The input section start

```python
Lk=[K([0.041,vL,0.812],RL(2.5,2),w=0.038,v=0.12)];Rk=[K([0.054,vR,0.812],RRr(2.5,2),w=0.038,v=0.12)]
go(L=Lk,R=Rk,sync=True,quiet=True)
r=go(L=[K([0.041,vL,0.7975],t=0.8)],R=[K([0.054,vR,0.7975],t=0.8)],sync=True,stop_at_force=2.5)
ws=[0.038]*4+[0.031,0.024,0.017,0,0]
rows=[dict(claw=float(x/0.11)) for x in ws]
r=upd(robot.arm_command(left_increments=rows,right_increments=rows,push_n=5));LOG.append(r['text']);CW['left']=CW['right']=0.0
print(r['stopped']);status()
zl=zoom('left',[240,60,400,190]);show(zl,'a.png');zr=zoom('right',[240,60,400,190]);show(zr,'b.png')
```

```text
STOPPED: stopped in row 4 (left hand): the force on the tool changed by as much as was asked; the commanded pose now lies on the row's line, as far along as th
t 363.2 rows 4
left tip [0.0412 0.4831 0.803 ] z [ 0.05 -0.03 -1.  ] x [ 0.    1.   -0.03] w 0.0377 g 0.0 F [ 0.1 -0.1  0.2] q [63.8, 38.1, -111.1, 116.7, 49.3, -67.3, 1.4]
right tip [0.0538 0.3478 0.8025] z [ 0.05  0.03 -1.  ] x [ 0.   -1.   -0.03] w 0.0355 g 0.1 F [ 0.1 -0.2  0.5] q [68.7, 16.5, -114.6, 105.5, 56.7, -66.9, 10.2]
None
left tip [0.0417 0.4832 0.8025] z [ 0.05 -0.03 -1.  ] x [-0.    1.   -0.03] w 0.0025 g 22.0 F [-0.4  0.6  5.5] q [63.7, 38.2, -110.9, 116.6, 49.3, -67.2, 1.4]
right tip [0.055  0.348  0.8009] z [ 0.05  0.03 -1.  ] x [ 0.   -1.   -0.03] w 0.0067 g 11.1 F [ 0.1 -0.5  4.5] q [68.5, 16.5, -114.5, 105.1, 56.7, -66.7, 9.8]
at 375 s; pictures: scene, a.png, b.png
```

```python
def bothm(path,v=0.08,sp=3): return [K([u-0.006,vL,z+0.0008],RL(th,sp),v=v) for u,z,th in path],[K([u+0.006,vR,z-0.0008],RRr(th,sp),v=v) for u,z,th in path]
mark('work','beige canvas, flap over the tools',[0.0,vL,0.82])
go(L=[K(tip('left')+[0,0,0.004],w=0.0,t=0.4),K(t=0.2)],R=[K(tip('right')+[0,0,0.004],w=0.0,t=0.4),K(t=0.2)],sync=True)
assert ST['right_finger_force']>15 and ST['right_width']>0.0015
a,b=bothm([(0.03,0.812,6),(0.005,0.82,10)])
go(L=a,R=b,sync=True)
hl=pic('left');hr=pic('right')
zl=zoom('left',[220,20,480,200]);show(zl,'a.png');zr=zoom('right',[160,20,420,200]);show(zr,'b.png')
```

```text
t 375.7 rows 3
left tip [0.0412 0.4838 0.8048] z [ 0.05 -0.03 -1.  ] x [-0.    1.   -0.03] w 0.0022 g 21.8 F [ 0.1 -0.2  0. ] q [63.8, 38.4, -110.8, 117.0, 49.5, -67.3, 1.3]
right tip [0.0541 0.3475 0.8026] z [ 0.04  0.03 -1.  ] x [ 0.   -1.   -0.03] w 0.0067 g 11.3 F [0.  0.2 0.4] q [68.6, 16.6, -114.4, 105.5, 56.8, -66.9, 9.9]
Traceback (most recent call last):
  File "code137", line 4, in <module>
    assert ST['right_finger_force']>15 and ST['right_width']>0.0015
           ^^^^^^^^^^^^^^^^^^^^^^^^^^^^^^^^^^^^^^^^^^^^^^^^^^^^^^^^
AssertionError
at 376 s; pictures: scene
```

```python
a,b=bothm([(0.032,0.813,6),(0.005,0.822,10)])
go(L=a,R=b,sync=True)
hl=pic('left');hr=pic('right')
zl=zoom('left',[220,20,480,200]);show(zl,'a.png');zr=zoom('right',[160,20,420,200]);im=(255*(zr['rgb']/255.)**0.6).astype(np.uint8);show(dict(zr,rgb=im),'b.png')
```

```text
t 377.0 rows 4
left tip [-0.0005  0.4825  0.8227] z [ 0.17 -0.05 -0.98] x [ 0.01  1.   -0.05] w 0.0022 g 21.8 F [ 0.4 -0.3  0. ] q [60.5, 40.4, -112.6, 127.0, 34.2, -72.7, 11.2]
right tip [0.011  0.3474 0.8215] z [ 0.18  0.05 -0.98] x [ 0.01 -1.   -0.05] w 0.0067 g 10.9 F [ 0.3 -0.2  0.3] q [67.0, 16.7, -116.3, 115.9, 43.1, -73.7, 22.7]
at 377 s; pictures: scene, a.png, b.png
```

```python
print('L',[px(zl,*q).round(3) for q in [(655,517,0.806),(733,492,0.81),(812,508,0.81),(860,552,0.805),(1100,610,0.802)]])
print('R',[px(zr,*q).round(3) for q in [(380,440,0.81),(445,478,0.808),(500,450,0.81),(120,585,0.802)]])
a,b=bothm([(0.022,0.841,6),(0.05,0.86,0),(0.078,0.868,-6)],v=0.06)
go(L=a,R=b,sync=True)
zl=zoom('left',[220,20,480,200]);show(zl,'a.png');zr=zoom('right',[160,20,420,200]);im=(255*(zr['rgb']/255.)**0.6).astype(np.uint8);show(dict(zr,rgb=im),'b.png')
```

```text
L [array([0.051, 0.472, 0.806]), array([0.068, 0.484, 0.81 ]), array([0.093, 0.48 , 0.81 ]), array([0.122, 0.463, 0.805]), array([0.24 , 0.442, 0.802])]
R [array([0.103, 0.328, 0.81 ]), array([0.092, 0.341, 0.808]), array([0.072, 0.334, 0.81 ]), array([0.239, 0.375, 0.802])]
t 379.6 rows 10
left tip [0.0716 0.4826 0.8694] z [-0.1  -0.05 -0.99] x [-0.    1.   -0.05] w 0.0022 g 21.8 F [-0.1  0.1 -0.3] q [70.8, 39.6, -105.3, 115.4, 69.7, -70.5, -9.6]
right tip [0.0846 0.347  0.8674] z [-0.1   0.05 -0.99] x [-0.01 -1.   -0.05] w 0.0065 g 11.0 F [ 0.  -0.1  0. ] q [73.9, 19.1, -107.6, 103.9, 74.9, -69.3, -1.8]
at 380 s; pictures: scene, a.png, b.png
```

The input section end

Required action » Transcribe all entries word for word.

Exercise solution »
```python
Lk=[K([0.041,vL,0.812],RL(2.5,2),w=0.038,v=0.12)];Rk=[K([0.054,vR,0.812],RRr(2.5,2),w=0.038,v=0.12)]
go(L=Lk,R=Rk,sync=True,quiet=True)
r=go(L=[K([0.041,vL,0.7975],t=0.8)],R=[K([0.054,vR,0.7975],t=0.8)],sync=True,stop_at_force=2.5)
ws=[0.038]*4+[0.031,0.024,0.017,0,0]
rows=[dict(claw=float(x/0.11)) for x in ws]
r=upd(robot.arm_command(left_increments=rows,right_increments=rows,push_n=5));LOG.append(r['text']);CW['left']=CW['right']=0.0
print(r['stopped']);status()
zl=zoom('left',[240,60,400,190]);show(zl,'a.png');zr=zoom('right',[240,60,400,190]);show(zr,'b.png')
```

```text
STOPPED: stopped in row 4 (left hand): the force on the tool changed by as much as was asked; the commanded pose now lies on the row's line, as far along as th
t 363.2 rows 4
left tip [0.0412 0.4831 0.803 ] z [ 0.05 -0.03 -1.  ] x [ 0.    1.   -0.03] w 0.0377 g 0.0 F [ 0.1 -0.1  0.2] q [63.8, 38.1, -111.1, 116.7, 49.3, -67.3, 1.4]
right tip [0.0538 0.3478 0.8025] z [ 0.05  0.03 -1.  ] x [ 0.   -1.   -0.03] w 0.0355 g 0.1 F [ 0.1 -0.2  0.5] q [68.7, 16.5, -114.6, 105.5, 56.7, -66.9, 10.2]
None
left tip [0.0417 0.4832 0.8025] z [ 0.05 -0.03 -1.  ] x [-0.    1.   -0.03] w 0.0025 g 22.0 F [-0.4  0.6  5.5] q [63.7, 38.2, -110.9, 116.6, 49.3, -67.2, 1.4]
right tip [0.055  0.348  0.8009] z [ 0.05  0.03 -1.  ] x [ 0.   -1.   -0.03] w 0.0067 g 11.1 F [ 0.1 -0.5  4.5] q [68.5, 16.5, -114.5, 105.1, 56.7, -66.7, 9.8]
at 375 s; pictures: scene, a.png, b.png
```

```python
def bothm(path,v=0.08,sp=3): return [K([u-0.006,vL,z+0.0008],RL(th,sp),v=v) for u,z,th in path],[K([u+0.006,vR,z-0.0008],RRr(th,sp),v=v) for u,z,th in path]
mark('work','beige canvas, flap over the tools',[0.0,vL,0.82])
go(L=[K(tip('left')+[0,0,0.004],w=0.0,t=0.4),K(t=0.2)],R=[K(tip('right')+[0,0,0.004],w=0.0,t=0.4),K(t=0.2)],sync=True)
assert ST['right_finger_force']>15 and ST['right_width']>0.0015
a,b=bothm([(0.03,0.812,6),(0.005,0.82,10)])
go(L=a,R=b,sync=True)
hl=pic('left');hr=pic('right')
zl=zoom('left',[220,20,480,200]);show(zl,'a.png');zr=zoom('right',[160,20,420,200]);show(zr,'b.png')
```

```text
t 375.7 rows 3
left tip [0.0412 0.4838 0.8048] z [ 0.05 -0.03 -1.  ] x [-0.    1.   -0.03] w 0.0022 g 21.8 F [ 0.1 -0.2  0. ] q [63.8, 38.4, -110.8, 117.0, 49.5, -67.3, 1.3]
right tip [0.0541 0.3475 0.8026] z [ 0.04  0.03 -1.  ] x [ 0.   -1.   -0.03] w 0.0067 g 11.3 F [0.  0.2 0.4] q [68.6, 16.6, -114.4, 105.5, 56.8, -66.9, 9.9]
Traceback (most recent call last):
  File "code137", line 4, in <module>
    assert ST['right_finger_force']>15 and ST['right_width']>0.0015
           ^^^^^^^^^^^^^^^^^^^^^^^^^^^^^^^^^^^^^^^^^^^^^^^^^^^^^^^^
AssertionError
at 376 s; pictures: scene
```

```python
a,b=bothm([(0.032,0.813,6),(0.005,0.822,10)])
go(L=a,R=b,sync=True)
hl=pic('left');hr=pic('right')
zl=zoom('left',[220,20,480,200]);show(zl,'a.png');zr=zoom('right',[160,20,420,200]);im=(255*(zr['rgb']/255.)**0.6).astype(np.uint8);show(dict(zr,rgb=im),'b.png')
```

```text
t 377.0 rows 4
left tip [-0.0005  0.4825  0.8227] z [ 0.17 -0.05 -0.98] x [ 0.01  1.   -0.05] w 0.0022 g 21.8 F [ 0.4 -0.3  0. ] q [60.5, 40.4, -112.6, 127.0, 34.2, -72.7, 11.2]
right tip [0.011  0.3474 0.8215] z [ 0.18  0.05 -0.98] x [ 0.01 -1.   -0.05] w 0.0067 g 10.9 F [ 0.3 -0.2  0.3] q [67.0, 16.7, -116.3, 115.9, 43.1, -73.7, 22.7]
at 377 s; pictures: scene, a.png, b.png
```

```python
print('L',[px(zl,*q).round(3) for q in [(655,517,0.806),(733,492,0.81),(812,508,0.81),(860,552,0.805),(1100,610,0.802)]])
print('R',[px(zr,*q).round(3) for q in [(380,440,0.81),(445,478,0.808),(500,450,0.81),(120,585,0.802)]])
a,b=bothm([(0.022,0.841,6),(0.05,0.86,0),(0.078,0.868,-6)],v=0.06)
go(L=a,R=b,sync=True)
zl=zoom('left',[220,20,480,200]);show(zl,'a.png');zr=zoom('right',[160,20,420,200]);im=(255*(zr['rgb']/255.)**0.6).astype(np.uint8);show(dict(zr,rgb=im),'b.png')
```

```text
L [array([0.051, 0.472, 0.806]), array([0.068, 0.484, 0.81 ]), array([0.093, 0.48 , 0.81 ]), array([0.122, 0.463, 0.805]), array([0.24 , 0.442, 0.802])]
R [array([0.103, 0.328, 0.81 ]), array([0.092, 0.341, 0.808]), array([0.072, 0.334, 0.81 ]), array([0.239, 0.375, 0.802])]
t 379.6 rows 10
left tip [0.0716 0.4826 0.8694] z [-0.1  -0.05 -0.99] x [-0.    1.   -0.05] w 0.0022 g 21.8 F [-0.1  0.1 -0.3] q [70.8, 39.6, -105.3, 115.4, 69.7, -70.5, -9.6]
right tip [0.0846 0.347  0.8674] z [-0.1   0.05 -0.99] x [-0.01 -1.   -0.05] w 0.0065 g 11.0 F [ 0.  -0.1  0. ] q [73.9, 19.1, -107.6, 103.9, 74.9, -69.3, -1.8]
at 380 s; pictures: scene, a.png, b.png
```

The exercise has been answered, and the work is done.